It's inevitable, as an administration draws to a close, for each President to think of his (or, one day, her) legacy and review their achievements. The Wage and Hour Division has just conducted a review of its activities since 2009, and here are the highlights:
- 1.7 million workers have been "helped:" in other words, they have been awarded some amount of back pay and liquidated damages;
- 1.6 billion dollars of back pay (including liquidated damages) have been recovered, for an average recovery of nearly $9,000 per individual;
- More than 250,000 wage-related complaints were received;
- Over 300,000 cases were investigated and closed.
That's an impressive track record, but it's only the tip of the iceberg. As many a rueful employer knows, the FLSA's attorneys' fee provision is a powerful incentive for private lawsuits. The Administrative Office of the U.S. Courts reported that more than 8,000 private FLSA lawsuits were filed in the fiscal year ending September 30, 2014 – an 8.8 percent increase over the previous fiscal year. (In FY1993, fewer than 1500 FLSA lawsuits were filed.) It's harder to calculate the economic impact of private litigation, since cases vary widely and many are resolved through settlement, but it's a safe bet that the bottom-line recoveries exceed those secured by the government, even before attorneys' fees awards are included.

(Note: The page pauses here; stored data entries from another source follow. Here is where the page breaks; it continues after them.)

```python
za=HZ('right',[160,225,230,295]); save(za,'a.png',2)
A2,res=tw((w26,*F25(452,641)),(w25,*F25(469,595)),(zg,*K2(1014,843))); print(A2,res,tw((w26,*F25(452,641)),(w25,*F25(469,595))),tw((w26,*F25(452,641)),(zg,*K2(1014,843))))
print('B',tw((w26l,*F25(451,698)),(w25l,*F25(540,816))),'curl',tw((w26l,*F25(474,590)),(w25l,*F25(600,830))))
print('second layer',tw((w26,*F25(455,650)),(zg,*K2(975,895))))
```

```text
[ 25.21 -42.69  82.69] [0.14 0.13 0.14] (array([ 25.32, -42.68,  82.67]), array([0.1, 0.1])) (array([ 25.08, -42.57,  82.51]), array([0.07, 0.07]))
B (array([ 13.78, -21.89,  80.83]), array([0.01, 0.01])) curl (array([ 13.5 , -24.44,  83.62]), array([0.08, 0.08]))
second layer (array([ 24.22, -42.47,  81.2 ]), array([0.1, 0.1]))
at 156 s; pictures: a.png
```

So what does this mean for the average employer?
First, that no one can afford to ignore the wage and hour laws. Plaintiffs' attorneys are constantly on the lookout for new cases, and even a small case can generate large fees. And remember that the FLSA also makes some employers personally liable for back wages: being incorporated or organized as a limited liability company may not protect against a judgment.
- Second, that an ounce of prevention is well worth a pound of cure. It may pinch to pay for a confidential audit by competent counsel, but a moderate expenditure now to detect vulnerabilities can save hundreds of thousands in back pay, damages, and fees later.
- Third, that compliance is a moving target. For example, changes to the salary level for executive, administrative, and professional exemptions due to take effect in July 2016 may mean that employees who are exempt from overtime in March will be entitled to time-and-a-half for hours over 40 in August. Court decisions also can alter the terrain. The Supreme Court heard a case last fall concerning pay for time spent donning and doffing protective gear, and its decision could expose employers to unanticipated liability if the Court finds these activities compensable.
The FLSA has been the law of the land for more than 70 years, but employers of all sizes continue to be caught out of compliance. Don't contribute to these statistics: make it an annual practice to review your time and pay practices with counsel.